Data Science Challenge on Data Streams

A Track in the IEEE Big Data 2019 Big Data Cup

Organizing team


Albert BIFET


Albert Bifet is a Professor at Telecom ParisTech, Head of the Data, Intelligence and Graphs (DIG) Group, and Honorary Research Associate at the WEKA Machine Learning Group at University of Waikato. Previously he worked at Huawei Noah's Ark Lab in Hong Kong, Yahoo Labs in Barcelona, University of Waikato and UPC BarcelonaTech. He is the co-author of a book on Machine Learning from Data Streams. He is one of the leaders of MOA and Apache SAMOA software environments for implementing algorithms and running experiments for online learning from evolving data streams. He was serving as Co-Chair of the Industrial track of IEEE MDM 2016, ECML PKDD 2015, and as Co-Chair of BigMine (2018-2012), and ACM SAC Data Streams Track (2019-2012).

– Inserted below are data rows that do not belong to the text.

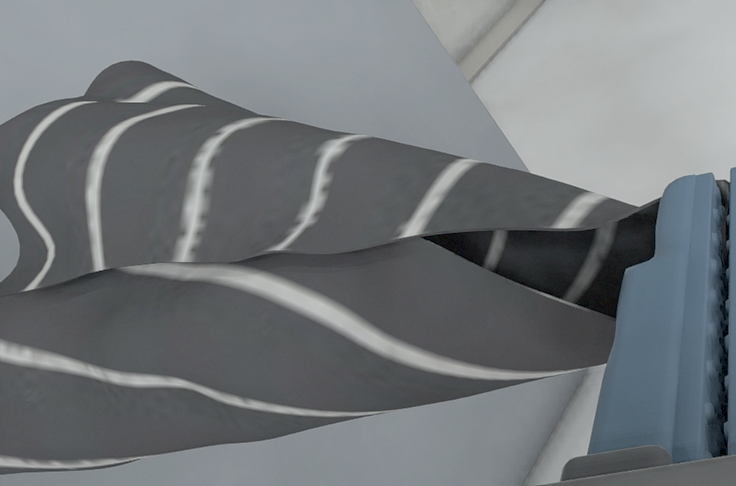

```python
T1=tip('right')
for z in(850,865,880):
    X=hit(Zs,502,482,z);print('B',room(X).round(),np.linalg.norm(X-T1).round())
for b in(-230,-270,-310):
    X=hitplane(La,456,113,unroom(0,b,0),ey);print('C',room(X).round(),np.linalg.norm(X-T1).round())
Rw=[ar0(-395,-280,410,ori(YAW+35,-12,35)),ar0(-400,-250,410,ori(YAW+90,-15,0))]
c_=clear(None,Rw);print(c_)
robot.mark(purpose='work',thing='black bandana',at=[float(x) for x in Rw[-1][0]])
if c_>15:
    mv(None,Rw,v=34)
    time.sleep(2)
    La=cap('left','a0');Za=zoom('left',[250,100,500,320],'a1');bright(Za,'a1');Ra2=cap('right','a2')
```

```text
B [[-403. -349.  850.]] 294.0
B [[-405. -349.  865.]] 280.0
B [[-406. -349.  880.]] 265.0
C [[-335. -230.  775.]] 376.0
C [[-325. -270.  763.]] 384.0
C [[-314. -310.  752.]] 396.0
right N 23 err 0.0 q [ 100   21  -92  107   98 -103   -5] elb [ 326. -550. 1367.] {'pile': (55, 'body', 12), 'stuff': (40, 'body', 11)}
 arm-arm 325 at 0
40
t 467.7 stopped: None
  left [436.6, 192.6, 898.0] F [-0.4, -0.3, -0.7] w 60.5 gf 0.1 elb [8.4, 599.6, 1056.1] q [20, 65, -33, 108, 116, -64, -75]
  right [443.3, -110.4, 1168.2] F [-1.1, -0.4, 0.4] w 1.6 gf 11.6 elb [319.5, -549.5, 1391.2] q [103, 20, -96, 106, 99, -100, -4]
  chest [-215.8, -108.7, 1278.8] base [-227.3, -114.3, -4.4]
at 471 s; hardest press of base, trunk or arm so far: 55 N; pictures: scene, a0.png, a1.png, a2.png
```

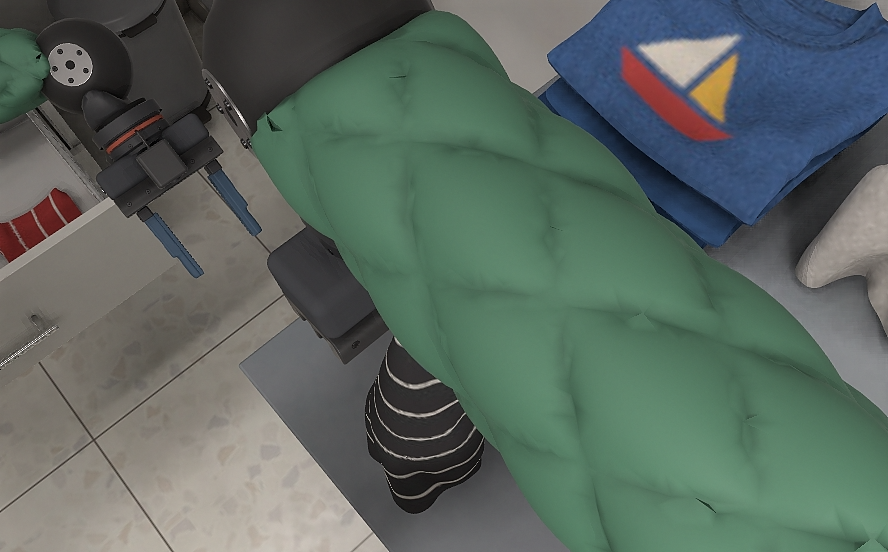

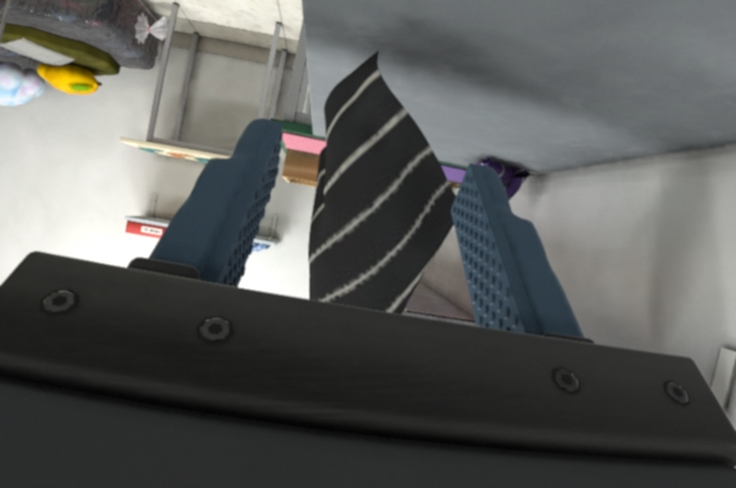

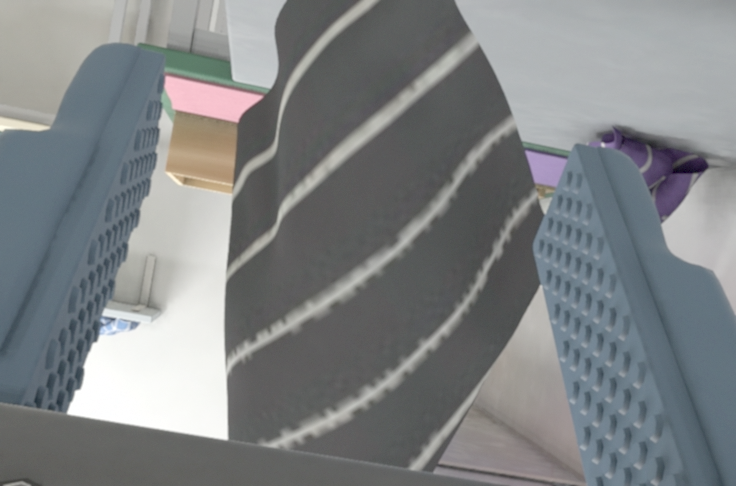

Dihia Boulegane is a Ph.D. student at Orange Labs in collaboration with Télécom ParisTech on Machine Learning for IoT Networks monitoring. After graduating as a computer science engineer in 2016, she enrolled as a student in the Master 2 Data & Knowledge at Télécom ParisTech. She was in charge of implementing the streaming engine of the platform and the web application under the supervision of Albert Bifet.




Nedeljko Radulović is a Ph.D. student at Télécom ParisTech in Explainable Artificial Intelligence. In 2017/18 he was enrolled in Master 2 Data & Knowledge at Télécom ParisTech, where he studied Big Data Architectures and Data Science. He was in charge of implementing the online evaluation using Spark Streaming and baselines under the supervision of Albert Bifet.

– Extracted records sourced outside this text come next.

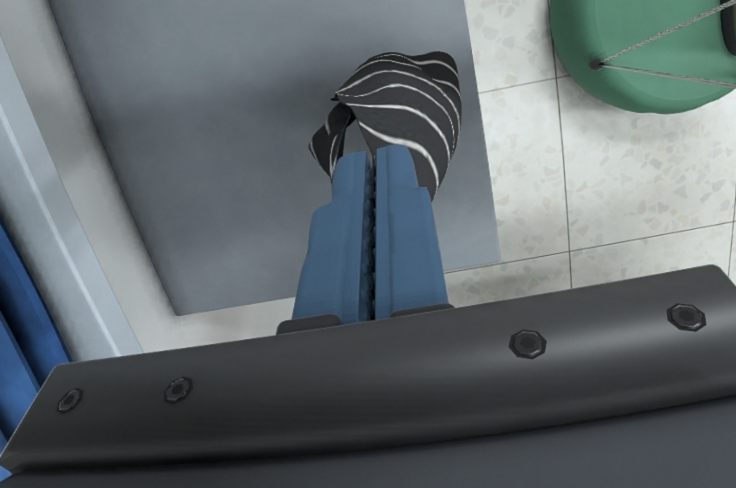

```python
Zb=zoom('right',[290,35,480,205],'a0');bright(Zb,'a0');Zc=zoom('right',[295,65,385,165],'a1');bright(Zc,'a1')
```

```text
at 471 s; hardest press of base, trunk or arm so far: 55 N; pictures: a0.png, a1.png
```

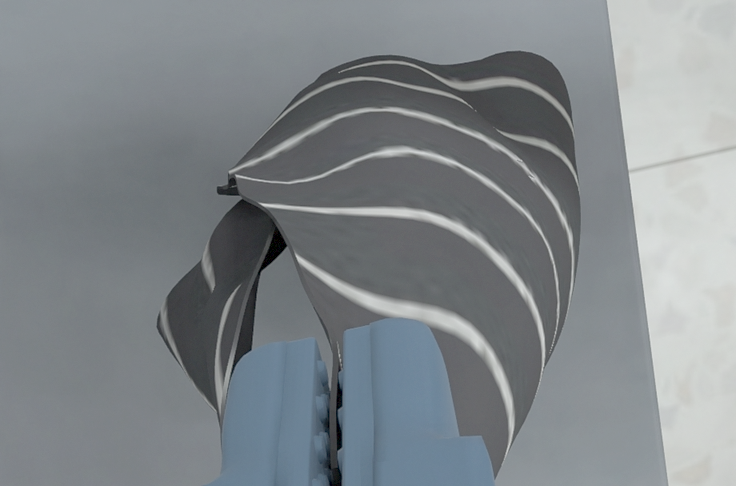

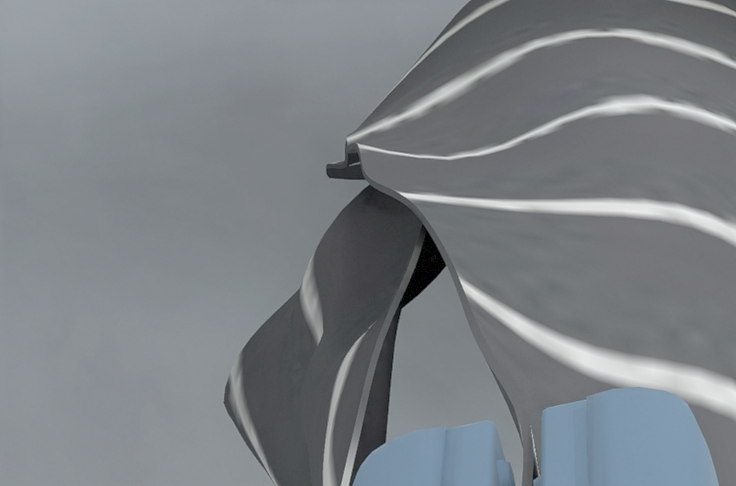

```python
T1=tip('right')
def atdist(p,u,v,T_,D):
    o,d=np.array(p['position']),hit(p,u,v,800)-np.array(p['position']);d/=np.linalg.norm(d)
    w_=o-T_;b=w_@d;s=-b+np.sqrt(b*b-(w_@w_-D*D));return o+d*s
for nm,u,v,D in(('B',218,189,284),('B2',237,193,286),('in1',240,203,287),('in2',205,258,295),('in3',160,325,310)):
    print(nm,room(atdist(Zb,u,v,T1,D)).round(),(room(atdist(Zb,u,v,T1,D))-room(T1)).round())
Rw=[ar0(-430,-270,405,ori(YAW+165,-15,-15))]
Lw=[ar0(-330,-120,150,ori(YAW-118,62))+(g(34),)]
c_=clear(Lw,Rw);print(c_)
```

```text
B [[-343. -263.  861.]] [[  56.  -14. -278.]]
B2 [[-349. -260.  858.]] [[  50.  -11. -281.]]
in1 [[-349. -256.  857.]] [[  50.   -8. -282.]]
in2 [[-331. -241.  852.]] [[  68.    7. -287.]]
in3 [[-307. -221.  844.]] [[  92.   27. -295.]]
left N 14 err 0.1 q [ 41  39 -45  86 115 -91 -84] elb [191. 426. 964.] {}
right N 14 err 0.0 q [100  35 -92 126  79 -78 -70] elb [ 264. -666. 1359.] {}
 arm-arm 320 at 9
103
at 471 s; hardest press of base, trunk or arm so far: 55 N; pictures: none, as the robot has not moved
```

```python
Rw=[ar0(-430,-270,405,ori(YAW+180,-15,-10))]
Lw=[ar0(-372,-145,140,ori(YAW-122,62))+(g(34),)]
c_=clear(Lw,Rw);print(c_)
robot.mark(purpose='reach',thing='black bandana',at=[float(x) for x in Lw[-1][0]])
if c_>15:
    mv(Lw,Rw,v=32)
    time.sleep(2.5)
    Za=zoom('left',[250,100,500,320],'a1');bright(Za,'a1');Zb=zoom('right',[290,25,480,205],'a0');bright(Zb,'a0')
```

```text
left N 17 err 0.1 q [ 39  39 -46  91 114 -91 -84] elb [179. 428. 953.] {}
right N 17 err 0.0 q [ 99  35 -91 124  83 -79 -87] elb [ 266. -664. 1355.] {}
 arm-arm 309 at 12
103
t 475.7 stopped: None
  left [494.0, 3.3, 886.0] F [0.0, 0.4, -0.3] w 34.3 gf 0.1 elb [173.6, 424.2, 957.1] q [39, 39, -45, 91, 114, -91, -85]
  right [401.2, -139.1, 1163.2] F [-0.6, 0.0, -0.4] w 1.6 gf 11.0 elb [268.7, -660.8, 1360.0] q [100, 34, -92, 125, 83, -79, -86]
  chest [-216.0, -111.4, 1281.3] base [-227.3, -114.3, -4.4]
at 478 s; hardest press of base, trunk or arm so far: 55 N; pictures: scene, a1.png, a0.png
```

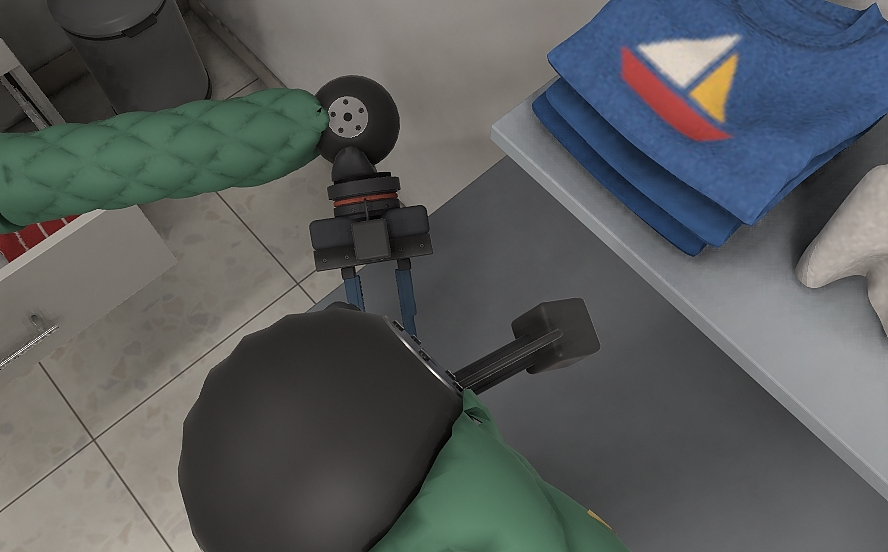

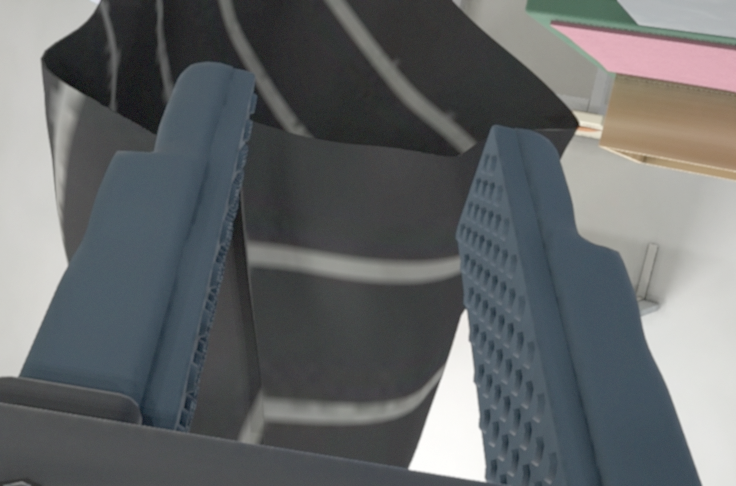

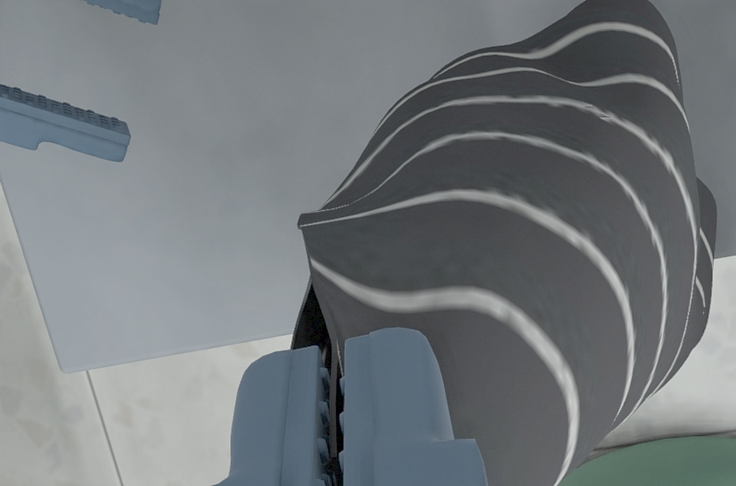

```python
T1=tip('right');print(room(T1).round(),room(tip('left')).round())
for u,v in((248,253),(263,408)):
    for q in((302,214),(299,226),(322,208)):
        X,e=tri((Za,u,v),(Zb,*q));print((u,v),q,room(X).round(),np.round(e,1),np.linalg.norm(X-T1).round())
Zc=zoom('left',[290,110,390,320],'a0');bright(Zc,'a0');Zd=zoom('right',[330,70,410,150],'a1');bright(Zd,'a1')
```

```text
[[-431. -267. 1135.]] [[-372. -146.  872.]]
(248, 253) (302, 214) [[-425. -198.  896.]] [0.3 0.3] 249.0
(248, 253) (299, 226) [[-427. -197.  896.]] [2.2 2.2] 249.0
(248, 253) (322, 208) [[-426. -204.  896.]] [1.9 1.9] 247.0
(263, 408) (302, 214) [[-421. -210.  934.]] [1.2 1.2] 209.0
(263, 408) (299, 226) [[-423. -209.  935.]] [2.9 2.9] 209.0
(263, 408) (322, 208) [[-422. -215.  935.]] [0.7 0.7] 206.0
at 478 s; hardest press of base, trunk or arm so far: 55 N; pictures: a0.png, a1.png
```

Georges Hebrail is a senior researcher at the research division of EDF and at the SystemX Technological Research Institute. His domain of expertise covers Information Systems, Business Intelligence, and Data Science. As a researcher at EDF, he has been working on data mining approaches applied to the energy sector, both for customer relationship management and for back office analysis of electric power consumption, by developing an interactive time series clustering software called “Courboscope”. From 2002 to 2010, he was a professor of computer science at Telecom ParisTech engineering school, teaching and doing research in the field of information systems and business intelligence, with a focus on time series management, stream processing, and stream data mining. He is currently working on several data science solutions for the different activities of the EDF Group: generation, electrical distribution network, smart metering, customer relationship management. He has published more than 50 papers in international journals, conferences, and workshops.




Bernhard Pfahringer received his PhD degree from the University of Technology in Vienna, Austria, in 1995. He is a Professor with the Department of Computer Science at the University of Waikato in New Zealand. His interests span a range of data mining and machine learning sub-fields, with a focus on streaming, randomization, and complex data. According to Google Scholar, in the last 5 years he has been cited 27,520 times. He has 30 journal publications, and 10 books/chapters. He is a key member of the WEKA Machine Learning software project, that has been downloaded more than 10 million times.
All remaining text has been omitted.